Alors que le procureur a requis quatre ans de prison ferme contre Jean-Claude Mas, les auditions des prévenus et témoins du procès, ont dessiné, en creux, l'élaboration de la fraude.

Article rédigé par Violaine Jaussent
France Télévisions
Publié Mis à jour
Temps de lecture : 6min
Le fondateur de la société de fabrication de prothèses mammaires PIP, Jean-Claude Mas, dans son usine à La Seyne-sur-Mer (Var). Photo non datée. (MAXPPP)

Le "gel maison" de la société Poly Implant Prothèse (PIP) a été utilisé dans la fabrication d'implants mammaires, pendant près de dix ans. Défectueuses, ces prothèses sont aujourd'hui au cœur d'un scandale mondial.
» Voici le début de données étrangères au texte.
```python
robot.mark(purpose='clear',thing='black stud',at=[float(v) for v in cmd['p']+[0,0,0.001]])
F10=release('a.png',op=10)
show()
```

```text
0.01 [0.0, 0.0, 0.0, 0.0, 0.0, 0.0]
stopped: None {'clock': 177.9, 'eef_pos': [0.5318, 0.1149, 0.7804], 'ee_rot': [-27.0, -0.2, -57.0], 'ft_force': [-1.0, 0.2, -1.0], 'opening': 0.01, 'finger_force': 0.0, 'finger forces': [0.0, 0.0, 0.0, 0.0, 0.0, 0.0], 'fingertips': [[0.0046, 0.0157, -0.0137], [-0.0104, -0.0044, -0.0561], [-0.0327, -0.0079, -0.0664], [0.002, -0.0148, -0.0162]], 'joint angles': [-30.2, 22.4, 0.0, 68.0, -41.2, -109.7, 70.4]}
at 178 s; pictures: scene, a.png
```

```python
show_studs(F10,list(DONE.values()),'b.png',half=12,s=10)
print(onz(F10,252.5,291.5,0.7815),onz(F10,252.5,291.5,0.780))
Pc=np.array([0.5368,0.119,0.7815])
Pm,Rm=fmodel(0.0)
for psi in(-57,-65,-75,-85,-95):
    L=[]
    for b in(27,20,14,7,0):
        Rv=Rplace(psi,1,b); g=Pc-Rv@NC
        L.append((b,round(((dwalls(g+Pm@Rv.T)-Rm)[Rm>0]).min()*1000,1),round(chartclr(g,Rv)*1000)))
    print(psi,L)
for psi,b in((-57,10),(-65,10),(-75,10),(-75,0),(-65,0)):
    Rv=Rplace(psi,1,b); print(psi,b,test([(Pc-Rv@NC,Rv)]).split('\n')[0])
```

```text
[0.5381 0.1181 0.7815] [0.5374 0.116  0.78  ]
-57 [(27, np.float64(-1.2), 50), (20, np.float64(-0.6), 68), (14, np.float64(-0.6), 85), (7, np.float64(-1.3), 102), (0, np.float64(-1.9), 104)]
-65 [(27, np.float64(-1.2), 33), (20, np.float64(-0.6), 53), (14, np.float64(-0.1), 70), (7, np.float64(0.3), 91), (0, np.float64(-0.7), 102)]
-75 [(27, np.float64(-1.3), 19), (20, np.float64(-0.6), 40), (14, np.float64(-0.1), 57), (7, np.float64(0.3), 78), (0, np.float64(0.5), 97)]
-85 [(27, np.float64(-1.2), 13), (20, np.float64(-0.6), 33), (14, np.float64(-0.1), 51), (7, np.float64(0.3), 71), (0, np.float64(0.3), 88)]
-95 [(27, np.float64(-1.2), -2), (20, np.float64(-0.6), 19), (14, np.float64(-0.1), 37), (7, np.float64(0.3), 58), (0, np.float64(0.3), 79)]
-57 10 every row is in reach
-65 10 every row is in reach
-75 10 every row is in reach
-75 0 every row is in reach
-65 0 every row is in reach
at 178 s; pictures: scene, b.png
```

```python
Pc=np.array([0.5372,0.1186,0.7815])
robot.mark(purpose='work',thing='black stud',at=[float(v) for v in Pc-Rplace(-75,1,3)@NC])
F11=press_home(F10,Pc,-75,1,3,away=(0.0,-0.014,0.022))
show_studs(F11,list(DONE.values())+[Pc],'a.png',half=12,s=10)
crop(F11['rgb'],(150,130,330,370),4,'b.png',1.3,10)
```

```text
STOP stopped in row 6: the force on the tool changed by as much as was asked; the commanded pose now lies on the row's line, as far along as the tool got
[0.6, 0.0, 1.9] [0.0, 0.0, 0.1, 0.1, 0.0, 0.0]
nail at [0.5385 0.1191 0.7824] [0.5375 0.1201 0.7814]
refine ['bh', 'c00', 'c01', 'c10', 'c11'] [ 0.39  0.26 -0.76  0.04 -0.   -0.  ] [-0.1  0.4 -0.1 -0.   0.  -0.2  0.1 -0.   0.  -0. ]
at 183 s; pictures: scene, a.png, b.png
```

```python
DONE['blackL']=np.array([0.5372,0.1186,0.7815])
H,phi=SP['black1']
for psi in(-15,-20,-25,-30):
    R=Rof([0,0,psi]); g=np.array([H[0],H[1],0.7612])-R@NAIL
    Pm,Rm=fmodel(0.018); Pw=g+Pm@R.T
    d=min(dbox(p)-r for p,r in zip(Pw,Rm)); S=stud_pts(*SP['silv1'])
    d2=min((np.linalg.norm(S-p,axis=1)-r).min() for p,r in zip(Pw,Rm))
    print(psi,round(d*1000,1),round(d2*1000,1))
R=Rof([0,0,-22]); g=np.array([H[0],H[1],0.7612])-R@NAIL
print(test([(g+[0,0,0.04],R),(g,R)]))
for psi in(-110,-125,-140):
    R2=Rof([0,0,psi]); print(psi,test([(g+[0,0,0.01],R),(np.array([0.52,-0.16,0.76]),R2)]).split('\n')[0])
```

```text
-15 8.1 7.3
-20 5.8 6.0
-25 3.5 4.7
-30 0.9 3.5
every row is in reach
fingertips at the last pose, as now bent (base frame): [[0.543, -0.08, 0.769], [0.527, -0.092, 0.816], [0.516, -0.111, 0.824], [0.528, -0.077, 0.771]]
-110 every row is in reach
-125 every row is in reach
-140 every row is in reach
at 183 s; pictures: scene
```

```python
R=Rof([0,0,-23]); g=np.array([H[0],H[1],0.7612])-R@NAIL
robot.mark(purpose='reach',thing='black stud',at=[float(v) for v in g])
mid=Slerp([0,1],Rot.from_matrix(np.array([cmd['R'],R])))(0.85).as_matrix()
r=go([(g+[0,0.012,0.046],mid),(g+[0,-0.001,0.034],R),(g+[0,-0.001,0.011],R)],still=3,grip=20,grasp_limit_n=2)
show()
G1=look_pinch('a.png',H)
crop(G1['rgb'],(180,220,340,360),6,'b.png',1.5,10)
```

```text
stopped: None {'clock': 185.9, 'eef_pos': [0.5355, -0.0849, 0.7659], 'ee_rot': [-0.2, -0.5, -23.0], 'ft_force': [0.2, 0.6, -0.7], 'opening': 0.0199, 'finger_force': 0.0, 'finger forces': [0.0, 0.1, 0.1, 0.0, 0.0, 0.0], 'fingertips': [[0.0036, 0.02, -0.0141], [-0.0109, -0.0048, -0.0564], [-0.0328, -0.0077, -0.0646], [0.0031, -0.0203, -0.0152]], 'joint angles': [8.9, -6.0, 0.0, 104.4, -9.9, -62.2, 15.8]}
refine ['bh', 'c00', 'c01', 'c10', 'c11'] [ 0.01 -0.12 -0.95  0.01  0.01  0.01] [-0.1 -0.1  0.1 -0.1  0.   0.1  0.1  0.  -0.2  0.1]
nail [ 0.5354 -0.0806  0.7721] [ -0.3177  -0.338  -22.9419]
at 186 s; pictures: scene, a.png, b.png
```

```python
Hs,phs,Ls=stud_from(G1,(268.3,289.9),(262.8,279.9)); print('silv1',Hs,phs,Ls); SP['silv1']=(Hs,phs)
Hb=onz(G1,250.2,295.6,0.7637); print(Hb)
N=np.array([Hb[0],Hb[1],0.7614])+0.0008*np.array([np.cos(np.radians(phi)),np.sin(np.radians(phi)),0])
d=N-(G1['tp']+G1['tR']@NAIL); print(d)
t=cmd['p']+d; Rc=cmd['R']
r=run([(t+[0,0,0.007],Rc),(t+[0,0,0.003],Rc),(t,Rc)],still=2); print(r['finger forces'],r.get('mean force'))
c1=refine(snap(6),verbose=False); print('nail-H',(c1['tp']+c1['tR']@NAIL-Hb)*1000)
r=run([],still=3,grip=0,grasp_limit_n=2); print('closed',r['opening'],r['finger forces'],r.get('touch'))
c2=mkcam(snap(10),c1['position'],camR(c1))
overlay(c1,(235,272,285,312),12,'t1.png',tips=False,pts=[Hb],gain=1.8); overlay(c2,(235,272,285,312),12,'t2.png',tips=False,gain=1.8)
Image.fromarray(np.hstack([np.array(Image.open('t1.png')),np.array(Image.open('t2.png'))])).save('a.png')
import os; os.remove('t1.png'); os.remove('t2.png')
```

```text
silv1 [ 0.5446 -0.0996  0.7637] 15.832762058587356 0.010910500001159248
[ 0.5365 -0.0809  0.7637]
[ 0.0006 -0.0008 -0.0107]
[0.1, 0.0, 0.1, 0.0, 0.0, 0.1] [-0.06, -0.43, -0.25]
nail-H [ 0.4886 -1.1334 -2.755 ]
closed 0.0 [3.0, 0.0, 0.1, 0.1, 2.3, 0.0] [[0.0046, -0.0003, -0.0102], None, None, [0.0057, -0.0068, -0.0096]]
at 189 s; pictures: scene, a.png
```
Comment la fraude a-t-elle pu durer si longtemps ? 

Francetv info revient sur cette organisation, alors que le procureur a requis quatre ans de prison ferme, une amende de 100 000 euros et une interdiction définitive d'exercer dans le secteur médical ou sanitaire, ainsi que de gérer une entreprise, à l'encontre de Jean-Claude Mas, le fondateur de PIP, mardi 14 mai, quatre semaines après le début du procès à Marseille (Bouches-du-Rhône). Des peines de 6 mois à 2 ans de prison ferme ont été requises contre trois cadres de PIP.

Le silence des salariés

Tous connaissaient l'existence du gel PIP, non conforme. Tous avaient entendu parler des fissures ou des fuites prématurées des prothèses. Personne n'a dénoncé. Ce "système a toujours existé, on était dans une routine, chacun faisait ce qu'il avait à faire, ce n'est pas normal, mais c'est ainsi que les choses se faisaient de tout temps", raconte, à la barre, Hannelore Font, directrice qualité depuis 2004. "100% des salariés, hors les commerciaux France, étaient au courant", affirme Loïc Gossart, directeur de la production de PIP à partir de 2006. Pourquoi, alors, ne pas avoir eu "un sursaut citoyen ?", l'interroge le procureur. "On essaie de partir, de chercher un emploi à côté... Je n'ai pas démissionné car ça reste difficile", lui répond-il.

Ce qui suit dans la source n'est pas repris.